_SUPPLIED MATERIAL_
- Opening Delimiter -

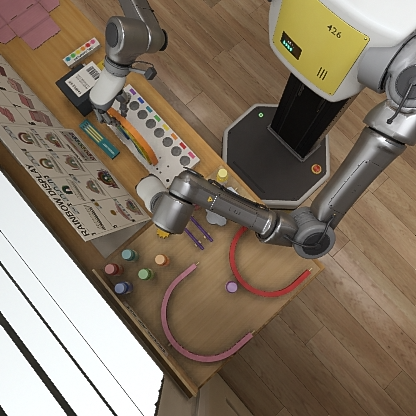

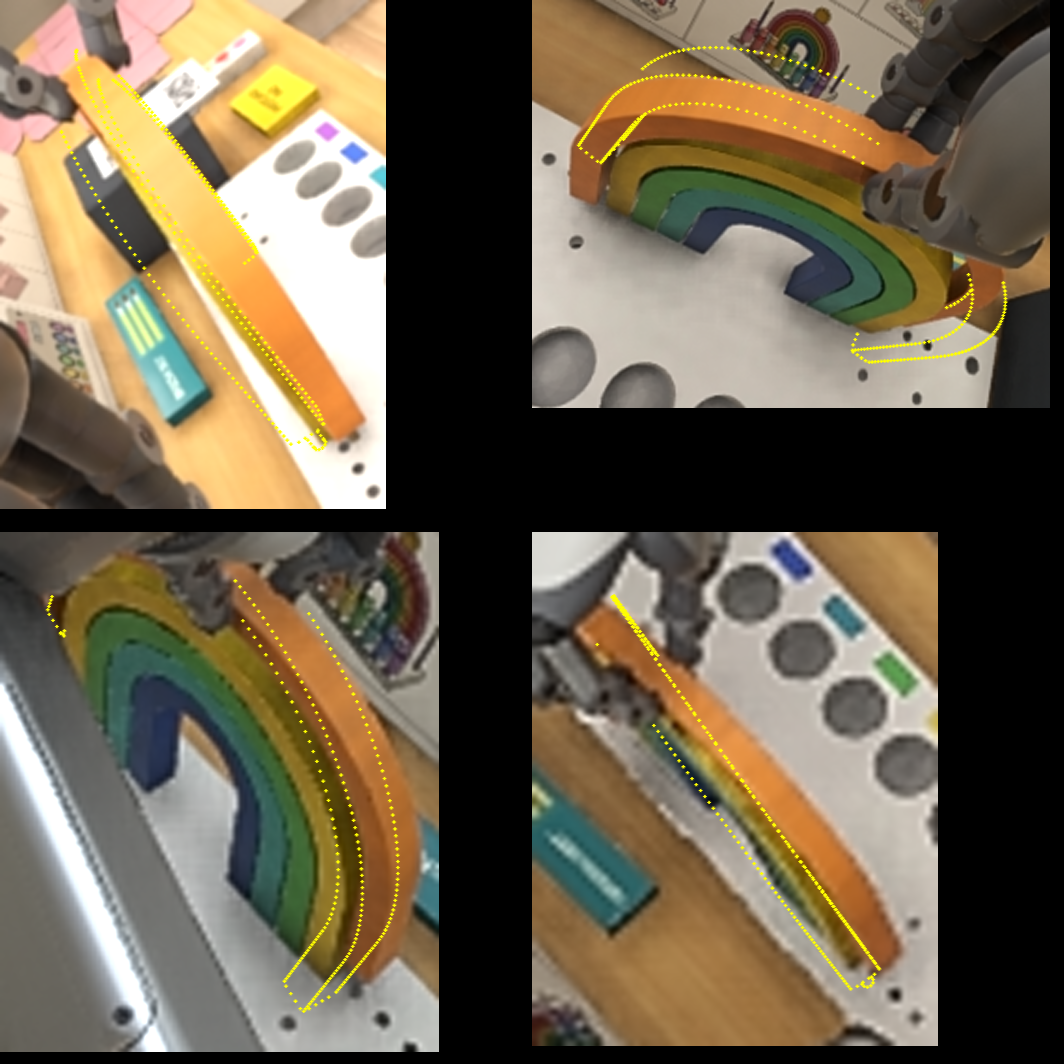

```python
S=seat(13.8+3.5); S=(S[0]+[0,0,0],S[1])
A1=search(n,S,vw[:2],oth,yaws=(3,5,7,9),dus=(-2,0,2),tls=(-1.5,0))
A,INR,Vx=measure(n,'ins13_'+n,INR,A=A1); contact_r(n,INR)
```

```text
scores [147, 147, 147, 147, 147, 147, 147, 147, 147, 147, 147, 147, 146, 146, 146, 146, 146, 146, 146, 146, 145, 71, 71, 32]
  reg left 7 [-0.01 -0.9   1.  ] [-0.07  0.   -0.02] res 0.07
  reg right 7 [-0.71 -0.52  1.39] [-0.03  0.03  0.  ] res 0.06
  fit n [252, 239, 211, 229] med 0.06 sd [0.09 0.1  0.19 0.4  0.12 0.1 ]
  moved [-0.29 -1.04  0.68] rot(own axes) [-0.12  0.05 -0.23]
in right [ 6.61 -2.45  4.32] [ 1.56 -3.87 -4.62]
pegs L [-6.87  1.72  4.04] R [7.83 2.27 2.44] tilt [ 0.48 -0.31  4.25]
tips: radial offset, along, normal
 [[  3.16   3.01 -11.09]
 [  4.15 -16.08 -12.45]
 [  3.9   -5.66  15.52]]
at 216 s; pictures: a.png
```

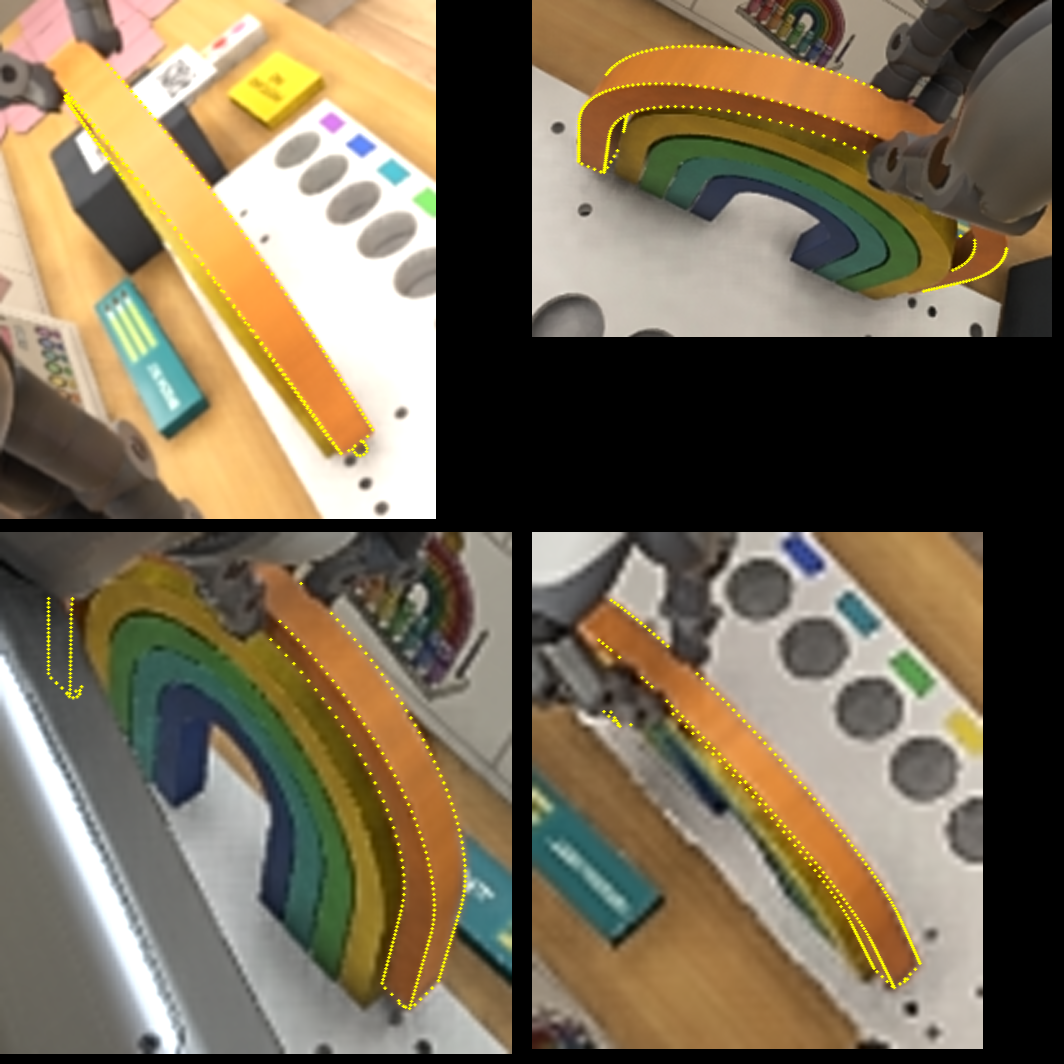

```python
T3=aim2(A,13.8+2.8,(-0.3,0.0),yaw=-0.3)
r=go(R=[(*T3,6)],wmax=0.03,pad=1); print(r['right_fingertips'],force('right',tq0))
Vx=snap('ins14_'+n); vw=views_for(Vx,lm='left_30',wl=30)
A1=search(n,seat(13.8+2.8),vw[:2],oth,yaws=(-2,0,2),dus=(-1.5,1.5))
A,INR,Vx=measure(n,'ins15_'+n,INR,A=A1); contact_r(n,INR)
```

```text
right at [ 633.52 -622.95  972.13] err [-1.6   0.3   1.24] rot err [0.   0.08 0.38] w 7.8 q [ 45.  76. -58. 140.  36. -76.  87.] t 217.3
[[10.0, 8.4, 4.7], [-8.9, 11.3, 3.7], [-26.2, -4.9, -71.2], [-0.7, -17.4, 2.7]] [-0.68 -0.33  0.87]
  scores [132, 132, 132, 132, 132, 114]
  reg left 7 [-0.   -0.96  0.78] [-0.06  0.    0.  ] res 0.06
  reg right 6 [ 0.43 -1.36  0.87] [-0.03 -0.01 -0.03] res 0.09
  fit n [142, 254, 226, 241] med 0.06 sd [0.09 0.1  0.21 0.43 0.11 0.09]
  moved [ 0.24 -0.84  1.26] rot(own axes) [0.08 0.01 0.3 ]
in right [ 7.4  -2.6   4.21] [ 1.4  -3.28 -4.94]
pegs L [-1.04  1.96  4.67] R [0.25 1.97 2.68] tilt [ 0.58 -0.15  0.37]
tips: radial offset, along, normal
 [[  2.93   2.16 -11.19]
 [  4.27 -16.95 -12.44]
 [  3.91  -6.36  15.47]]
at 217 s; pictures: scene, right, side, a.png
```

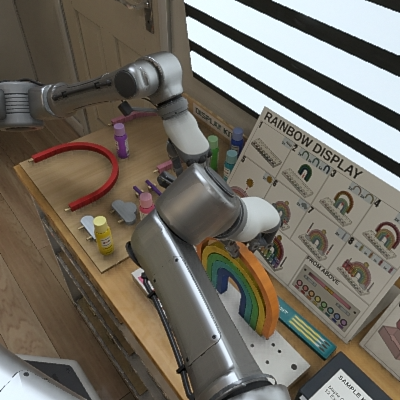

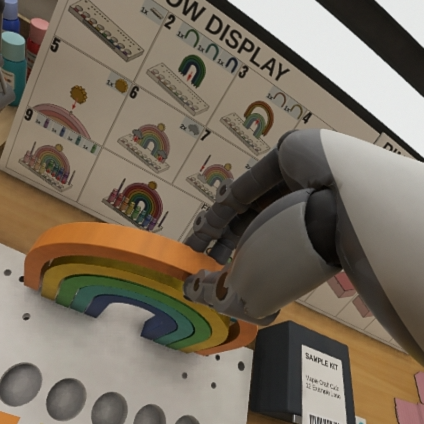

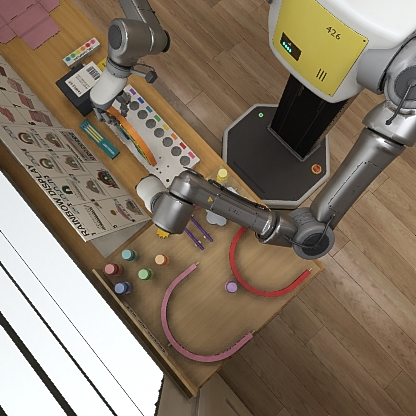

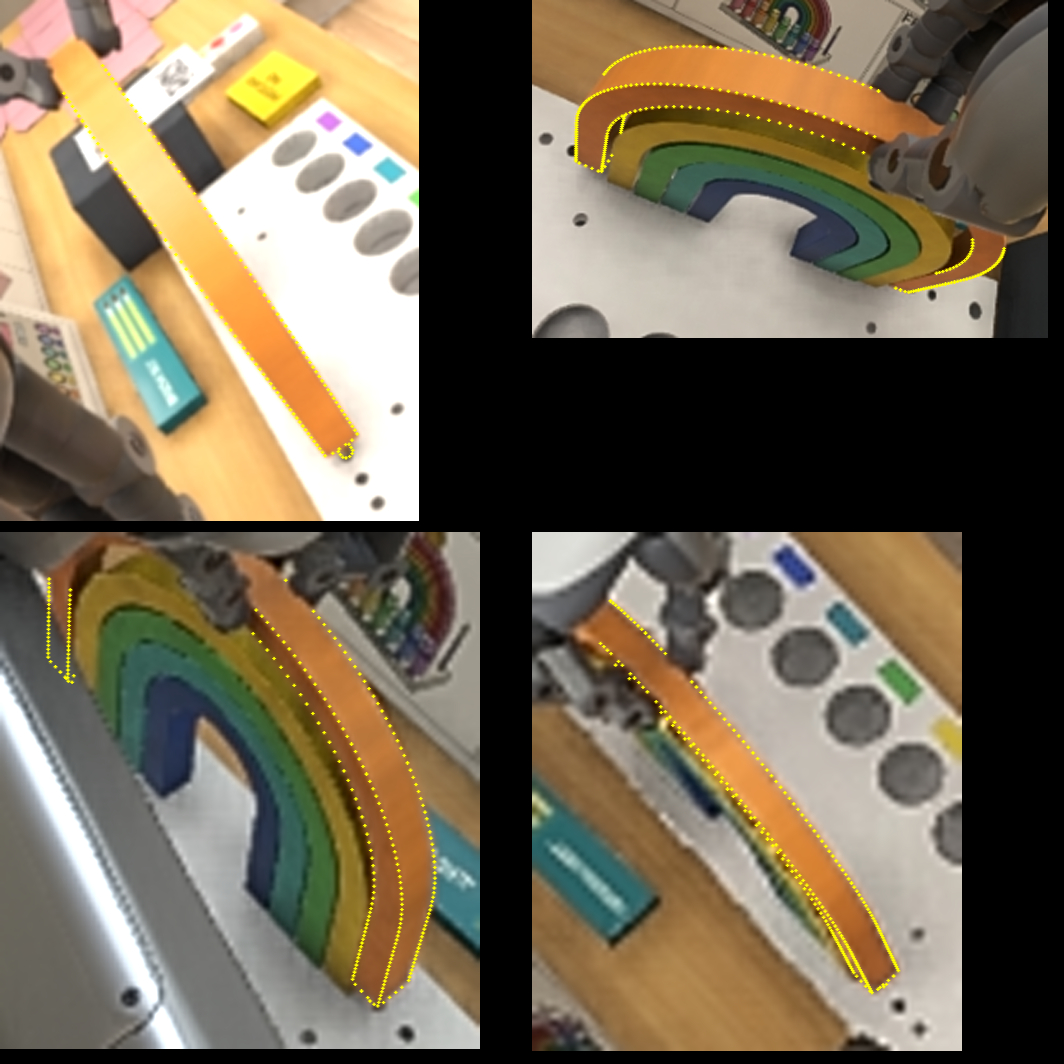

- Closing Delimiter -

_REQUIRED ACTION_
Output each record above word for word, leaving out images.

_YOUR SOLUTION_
```python
S=seat(13.8+3.5); S=(S[0]+[0,0,0],S[1])
A1=search(n,S,vw[:2],oth,yaws=(3,5,7,9),dus=(-2,0,2),tls=(-1.5,0))
A,INR,Vx=measure(n,'ins13_'+n,INR,A=A1); contact_r(n,INR)
```

```text
scores [147, 147, 147, 147, 147, 147, 147, 147, 147, 147, 147, 147, 146, 146, 146, 146, 146, 146, 146, 146, 145, 71, 71, 32]
  reg left 7 [-0.01 -0.9   1.  ] [-0.07  0.   -0.02] res 0.07
  reg right 7 [-0.71 -0.52  1.39] [-0.03  0.03  0.  ] res 0.06
  fit n [252, 239, 211, 229] med 0.06 sd [0.09 0.1  0.19 0.4  0.12 0.1 ]
  moved [-0.29 -1.04  0.68] rot(own axes) [-0.12  0.05 -0.23]
in right [ 6.61 -2.45  4.32] [ 1.56 -3.87 -4.62]
pegs L [-6.87  1.72  4.04] R [7.83 2.27 2.44] tilt [ 0.48 -0.31  4.25]
tips: radial offset, along, normal
 [[  3.16   3.01 -11.09]
 [  4.15 -16.08 -12.45]
 [  3.9   -5.66  15.52]]
at 216 s; pictures: a.png
```


```python
T3=aim2(A,13.8+2.8,(-0.3,0.0),yaw=-0.3)
r=go(R=[(*T3,6)],wmax=0.03,pad=1); print(r['right_fingertips'],force('right',tq0))
Vx=snap('ins14_'+n); vw=views_for(Vx,lm='left_30',wl=30)
A1=search(n,seat(13.8+2.8),vw[:2],oth,yaws=(-2,0,2),dus=(-1.5,1.5))
A,INR,Vx=measure(n,'ins15_'+n,INR,A=A1); contact_r(n,INR)
```

```text
right at [ 633.52 -622.95  972.13] err [-1.6   0.3   1.24] rot err [0.   0.08 0.38] w 7.8 q [ 45.  76. -58. 140.  36. -76.  87.] t 217.3
[[10.0, 8.4, 4.7], [-8.9, 11.3, 3.7], [-26.2, -4.9, -71.2], [-0.7, -17.4, 2.7]] [-0.68 -0.33  0.87]
  scores [132, 132, 132, 132, 132, 114]
  reg left 7 [-0.   -0.96  0.78] [-0.06  0.    0.  ] res 0.06
  reg right 6 [ 0.43 -1.36  0.87] [-0.03 -0.01 -0.03] res 0.09
  fit n [142, 254, 226, 241] med 0.06 sd [0.09 0.1  0.21 0.43 0.11 0.09]
  moved [ 0.24 -0.84  1.26] rot(own axes) [0.08 0.01 0.3 ]
in right [ 7.4  -2.6   4.21] [ 1.4  -3.28 -4.94]
pegs L [-1.04  1.96  4.67] R [0.25 1.97 2.68] tilt [ 0.58 -0.15  0.37]
tips: radial offset, along, normal
 [[  2.93   2.16 -11.19]
 [  4.27 -16.95 -12.44]
 [  3.91  -6.36  15.47]]
at 217 s; pictures: scene, right, side, a.png
```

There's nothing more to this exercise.